Num campeonato decidido num 0 x 0 sem uma jogada sequer digna de nota, tal recado não poderia ter melhor endereço. O Campeonato Brasileiro de 2011 teve emoção, disputa, alguns belos gols, a volta de nomes como Ronaldinho, Deco, Juninho e Liedson, a confirmação de jovens como Damião e Dedé, vários lances primorosos de Neymar, a prova de que continuidade, padrão e banco fazem diferença para o vencedor, como fizeram para o Corinthians. Mas não teve o que Sócrates tinha.
É evidente que no futebol de hoje é mais difícil não ser “atleta”; não se trata de achar que Sócrates possa ser modelo. Mas a inteligência e a habilidade com a bola continuam a ser determinantes – ou são ainda mais determinantes num futebol tão corrido e burocrático – como Messi, com apenas 1m69, e Neymar, com seus 66 quilos, seguem demonstrando. O tipo de inteligência e habilidade de Sócrates, no entanto, anda escasso. Ganso é o único remanescente do estilo, mas ainda não parece à vontade com ele. O Brasileirão também não foi pródigo em artilheiros, outra característica da tradição nacional, e essas duas carências indicam o nível técnico do campeonato.
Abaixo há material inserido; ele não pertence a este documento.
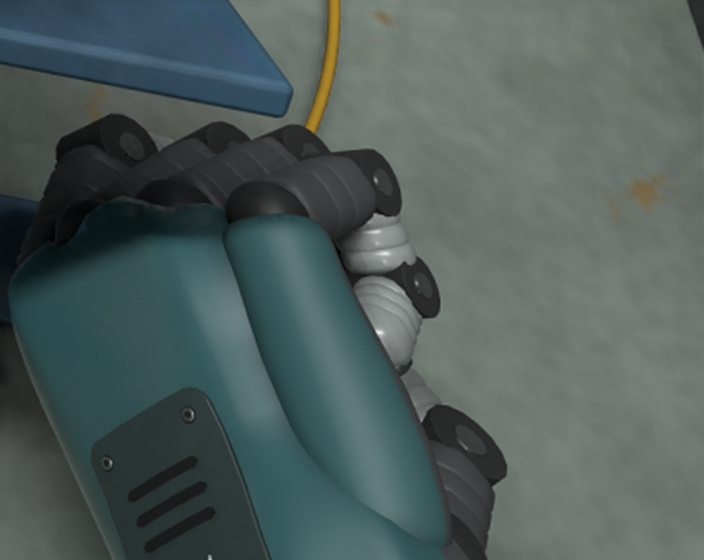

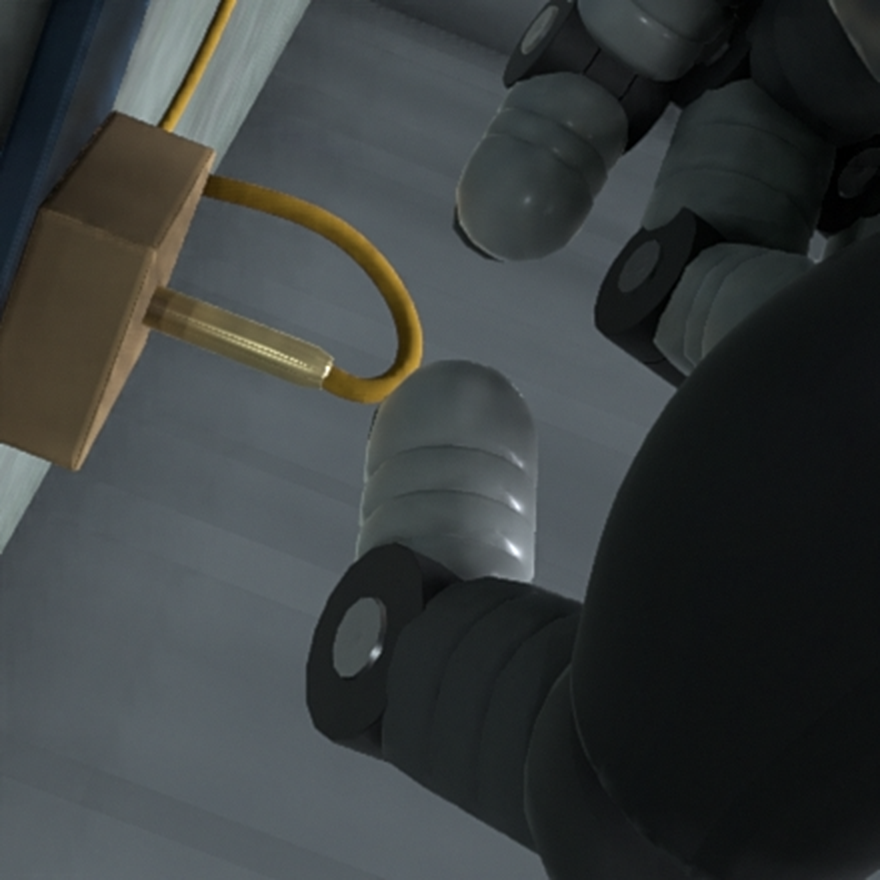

Mais técnica não traria menos emoção. Ao contrário. E poucos como Sócrates souberam e demonstraram essa realidade.
(“Boleiros”)
Saio para uma caminhada no bairro numa quinta de manhã. Na rua transversal, vejo um “noia” assaltando uma mulher no carro com janela aberta. Um quarteirão mais abaixo, gesticulo para um carro parar antes que atropele um carrinho de criança que a mãe começou a empurrar com o sinal ainda verde para ela. Depois da praça, vou cruzar a rua e me deparo com um carrão dirigido por uma senhora bem em cima da faixa de pedestres. Em menos de 500 metros, tenho motivos de sobra para lembrar o grande Millôr Fernandes: o ser humano é inviável.
Mais uma vez jogando mal, incapaz de bater o Palmeiras mesmo enquanto esteve com um jogador a mais, o Corinthians se sagrou campeão brasileiro de 2011. Defesa firme, dois volantes que sabem sair para o jogo, atacantes e meias que se revezaram no correr dos meses (Danilo teve seus momentos, Alex idem, Emerson foi o melhor, Willian ajudou no começo, Liédson é sempre perigoso na área, até Adriano fez um gol providencial), um bom técnico – ao menos coerente – e uma torcida que apoia muito deram regularidade ao longo de toda a temporada, coisa que outros times não tiveram (o Vasco, segundo colocado, não teve bom começo). Foram poucos os jogos em que o Corinthians brilhou, como na goleada sobre o São Paulo e numa vitória sobre o Flamengo, mas ter um padrão de jogo e saber cumpri-lo sempre é importante, ainda que sem craques. O campeonato pode ser igualmente emocionante com um nível técnico maior. Mas os melhores elencos sempre terminam no topo da tabela, salvo (como o Santos) se desinteressados.